New AI Benchmark MMDocIR Boosts Multimodal Document Search

Researchers introduce MMDocIR, a benchmark designed to enhance how AI systems find information within complex, long documents.

A new benchmark called MMDocIR has been developed to improve multimodal document retrieval. It helps AI systems better understand and extract information from long documents, including figures, tables, and charts. This tool aims to make document search more accurate and efficient.

Mark Ellison

By Mark Ellison

November 10, 2025

4 min read

New AI Benchmark MMDocIR Boosts Multimodal Document Search

Key Facts

  • MMDocIR is a new benchmark for multimodal document retrieval.
  • It evaluates AI performance in page-level and layout-level retrieval tasks.
  • The dataset includes 1,685 expert-annotated questions and 173,843 bootstrapped questions.
  • Visual retrievers significantly outperform text-only retrievers.
  • Text retrievers using VLM-text are superior to those using OCR-text.

Why You Care

Ever struggled to find that one specific chart or table buried deep within a lengthy PDF report?
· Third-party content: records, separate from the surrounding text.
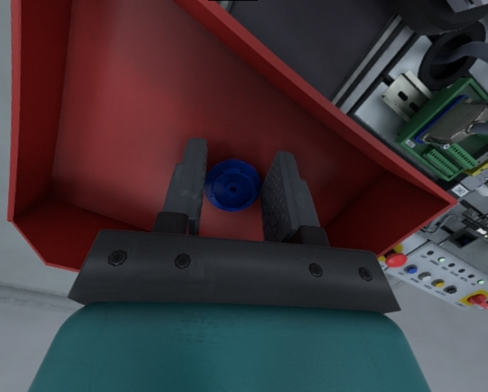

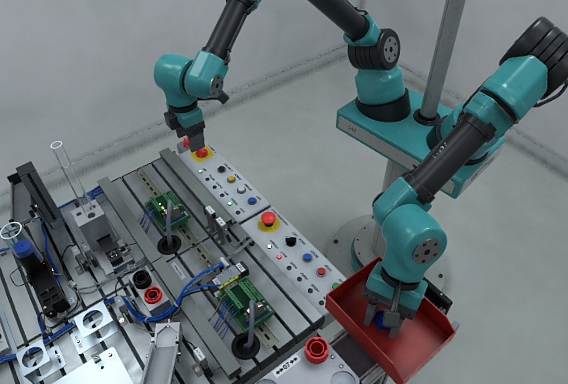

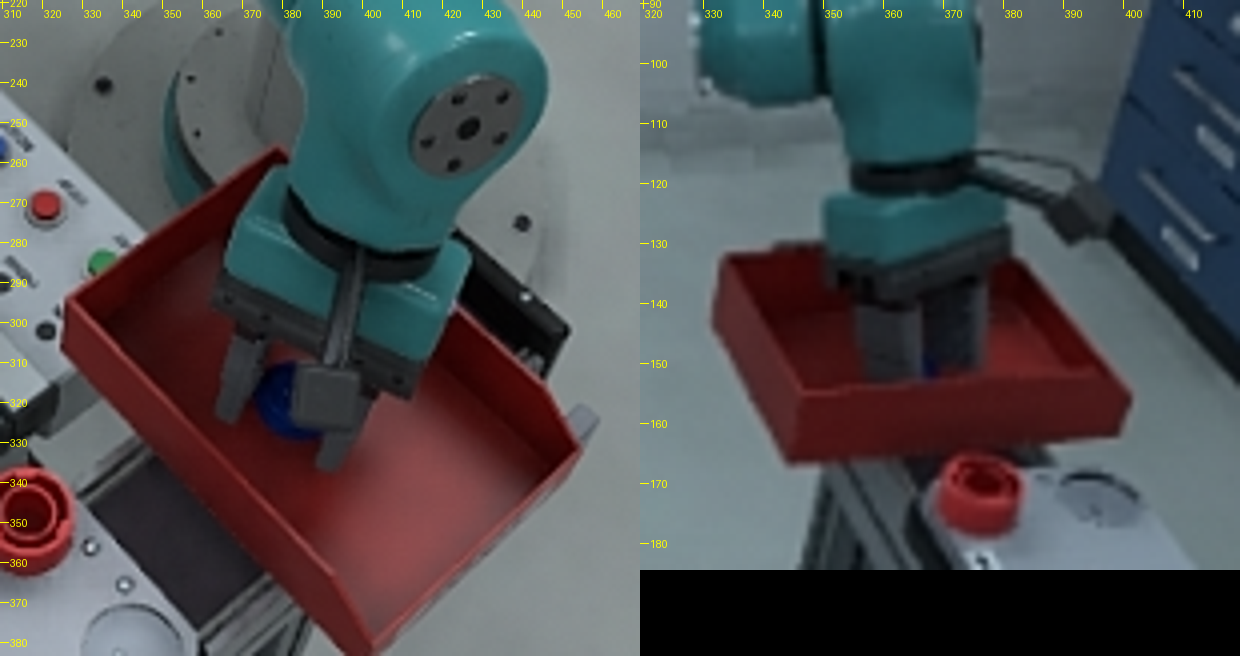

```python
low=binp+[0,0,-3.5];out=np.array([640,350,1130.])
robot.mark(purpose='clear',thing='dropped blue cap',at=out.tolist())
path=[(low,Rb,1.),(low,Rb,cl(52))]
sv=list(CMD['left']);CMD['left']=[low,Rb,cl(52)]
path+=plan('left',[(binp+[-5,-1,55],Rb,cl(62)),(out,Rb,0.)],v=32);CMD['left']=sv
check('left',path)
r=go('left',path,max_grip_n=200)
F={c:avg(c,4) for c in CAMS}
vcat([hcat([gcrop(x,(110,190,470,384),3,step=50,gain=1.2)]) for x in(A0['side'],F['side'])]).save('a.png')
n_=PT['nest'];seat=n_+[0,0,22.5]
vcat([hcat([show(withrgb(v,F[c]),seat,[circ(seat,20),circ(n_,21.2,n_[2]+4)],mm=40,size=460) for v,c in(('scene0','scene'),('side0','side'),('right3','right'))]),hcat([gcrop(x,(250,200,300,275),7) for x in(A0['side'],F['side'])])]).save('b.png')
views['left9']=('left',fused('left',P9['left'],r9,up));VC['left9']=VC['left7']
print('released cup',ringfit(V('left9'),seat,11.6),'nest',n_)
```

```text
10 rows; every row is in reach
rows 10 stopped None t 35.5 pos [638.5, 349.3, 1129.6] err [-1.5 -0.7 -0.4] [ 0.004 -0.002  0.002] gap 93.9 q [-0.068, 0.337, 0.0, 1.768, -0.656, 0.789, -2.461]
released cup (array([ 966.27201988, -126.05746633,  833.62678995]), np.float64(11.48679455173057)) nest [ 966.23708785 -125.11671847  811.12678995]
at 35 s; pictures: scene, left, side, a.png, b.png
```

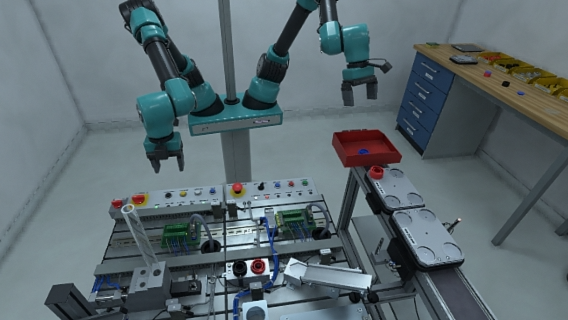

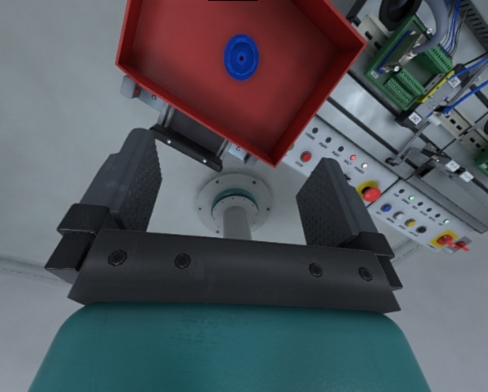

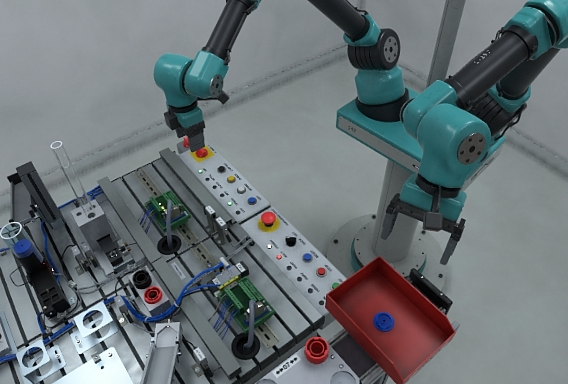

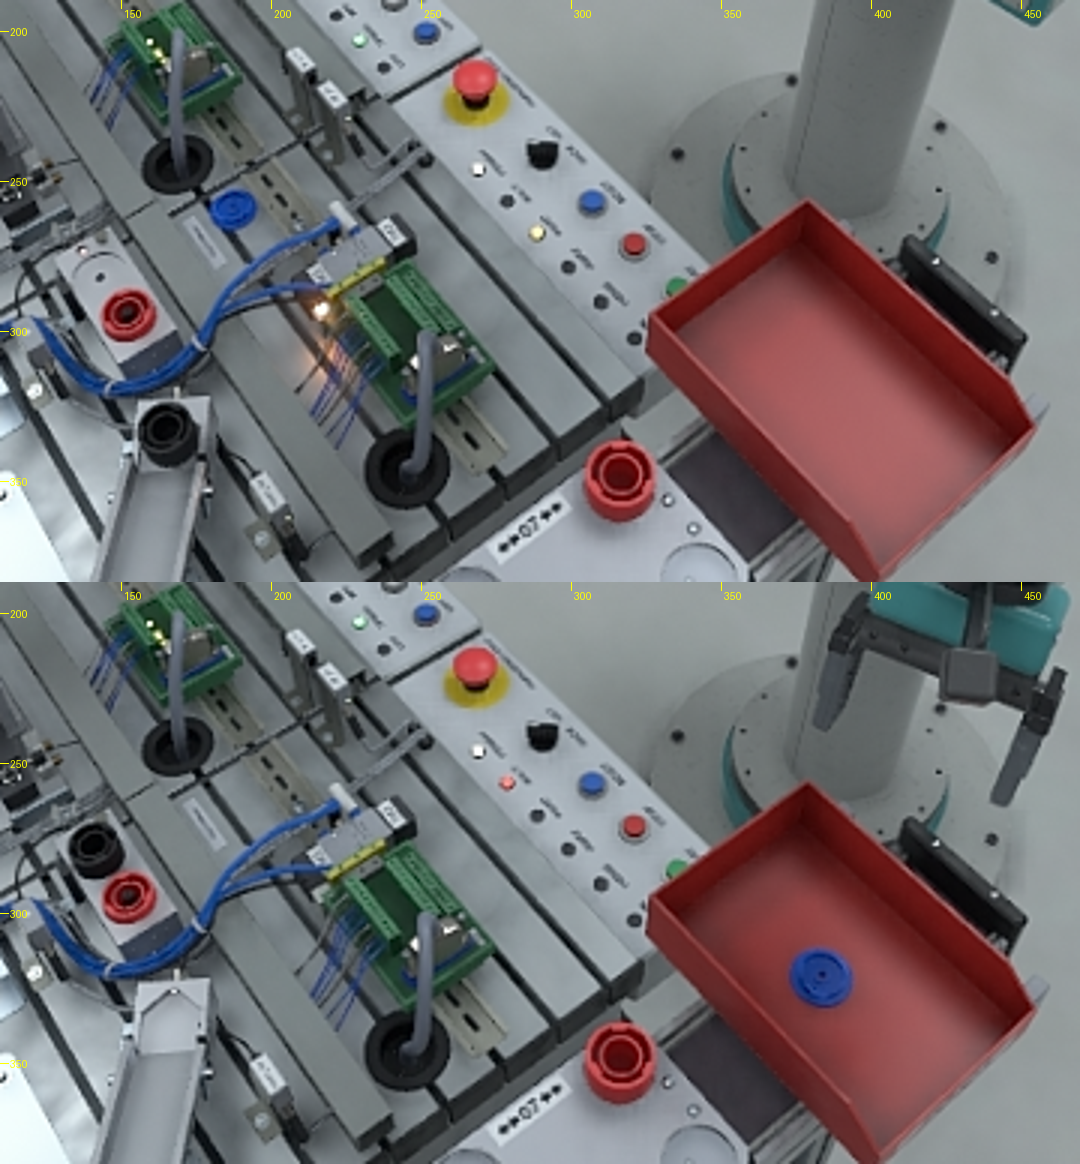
Imagine an AI that could pinpoint exactly what you need, not just based on text, but on visuals too. How much time would that save you every day?

Researchers have unveiled MMDocIR, a new benchmark for multimodal document retrieval. This creation promises to significantly improve how AI systems understand and extract information from long, complex documents. It directly impacts your ability to quickly find crucial data in reports, manuals, and academic papers.

What Actually Happened

Researchers have introduced MMDocIR, a new benchmark for evaluating multimodal document retrieval, according to the announcement. This benchmark addresses a significant gap in current AI capabilities. Multimodal document retrieval aims to identify and retrieve various forms of content. This includes figures, tables, charts, and layout information from extensive documents, as detailed in the blog post.
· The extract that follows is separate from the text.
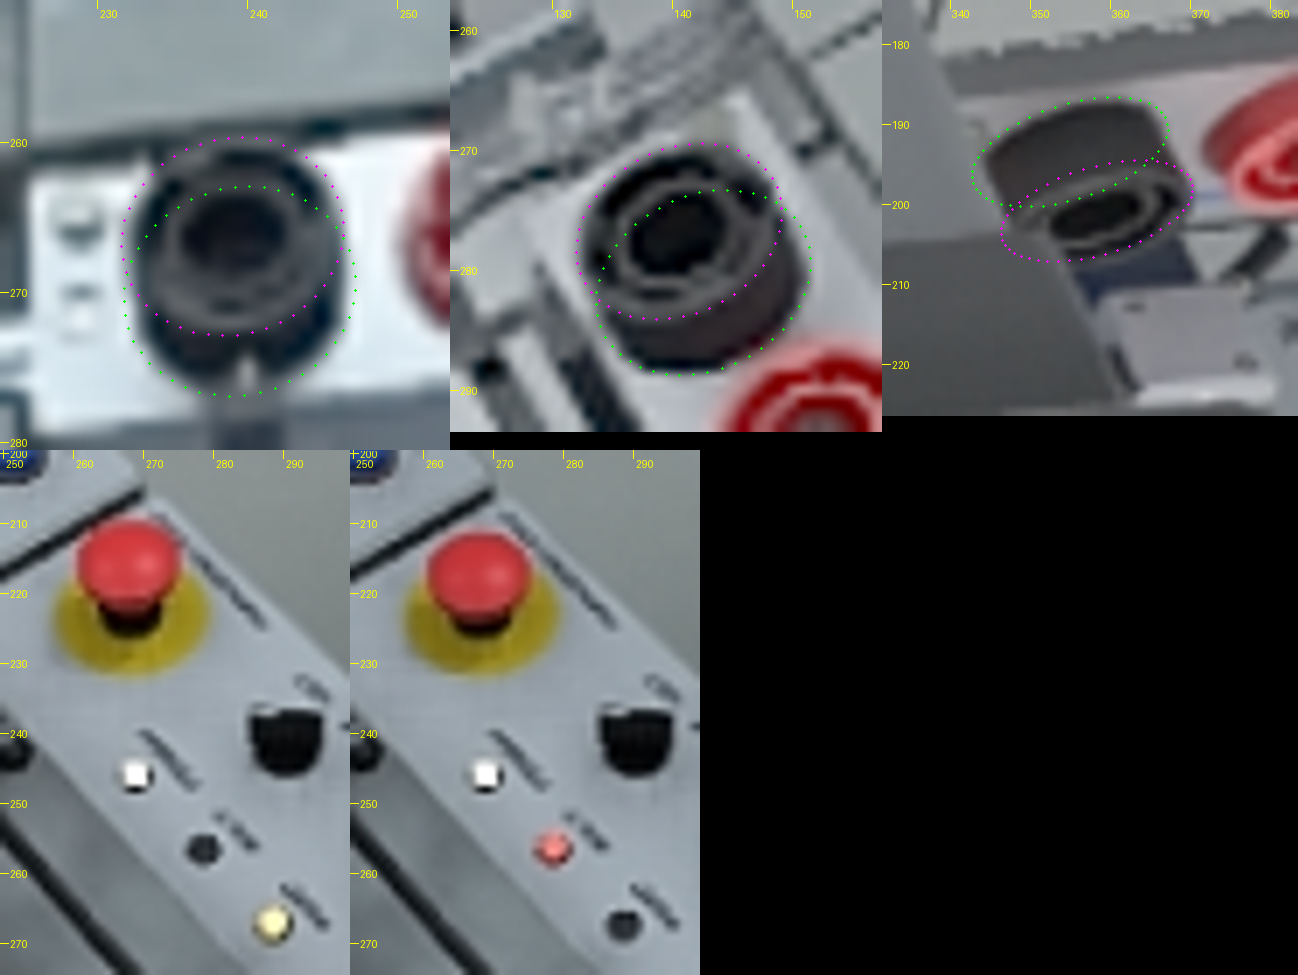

MMDocIR encompasses two distinct tasks. The first is page-level retrieval. This evaluates how well a system identifies relevant pages within a long document. The second is layout-level retrieval. This assesses the ability to detect specific layouts. Layouts refer to elements like textual paragraphs, equations, figures, tables, or charts. The MMDocIR benchmark includes a rich dataset. It features 1,685 questions annotated by experts. It also has 173,843 questions with bootstrapped labels, the study finds. This makes it a valuable resource for both training and evaluating AI models.

Why This Matters to You

This new benchmark has practical implications for anyone working with digital documents. Think of the frustration of sifting through dozens of pages to find a single data point. MMDocIR aims to make that a thing of the past. It helps AI systems understand the visual context of information, not just the words.

For example, imagine you are a financial analyst. You need to quickly find all the revenue projection charts across 50 different company reports. With improved multimodal retrieval, an AI could instantly pull up those specific charts for you. This saves hours of manual searching. What if your AI could not only find the right page but also highlight the exact table you need?

MMDocIR’s focus on both page-level and layout-level retrieval means more precise results for you. “Multimodal document retrieval aims to identify and retrieve various forms of multimodal content, such as figures, tables, charts, and layout information from extensive documents,” the paper states. This means your search queries will yield more accurate and targeted information.

MMDocIR’s Two Key Retrieval Tasks

Task TypeDescriptionBenefit for You
Page-levelIdentifies the most relevant pages within a long document.Quickly narrows down your search to specific sections.
Layout-levelDetects specific elements like tables, figures, or equations on a page.Pinpoints exact data points, saving time and effort.

The Surprising Finding

Interestingly, the research revealed some unexpected insights into how different AI retrievers perform. The study demonstrates that visual retrievers significantly outperform their text counterparts. This challenges the common assumption that text-based search is always superior for document analysis. What’s more, text retrievers leveraging VLM-text (Vision-Language Model text) significantly outperform retrievers relying on OCR-text (Optical Character Recognition text), according to the announcement. This suggests that AI models which combine visual understanding with language processing are far more effective. It highlights the power of integrating visual context. This context helps AI better interpret the text it reads.

What Happens Next

This benchmark, accepted to EMNLP-2025, indicates a future where document search is far more intuitive. We can expect to see AI tools integrating MMDocIR’s findings within the next 12-18 months. For example, future versions of document management software could offer visual search capabilities. This would allow you to search for specific chart types or data layouts. Actionable advice for readers includes keeping an eye on AI-powered research tools. These tools will likely adopt these multimodal retrieval techniques. The industry implications are vast. We could see a new standard for information retrieval, moving beyond simple keyword searches. This will ultimately make your digital document interactions much more efficient.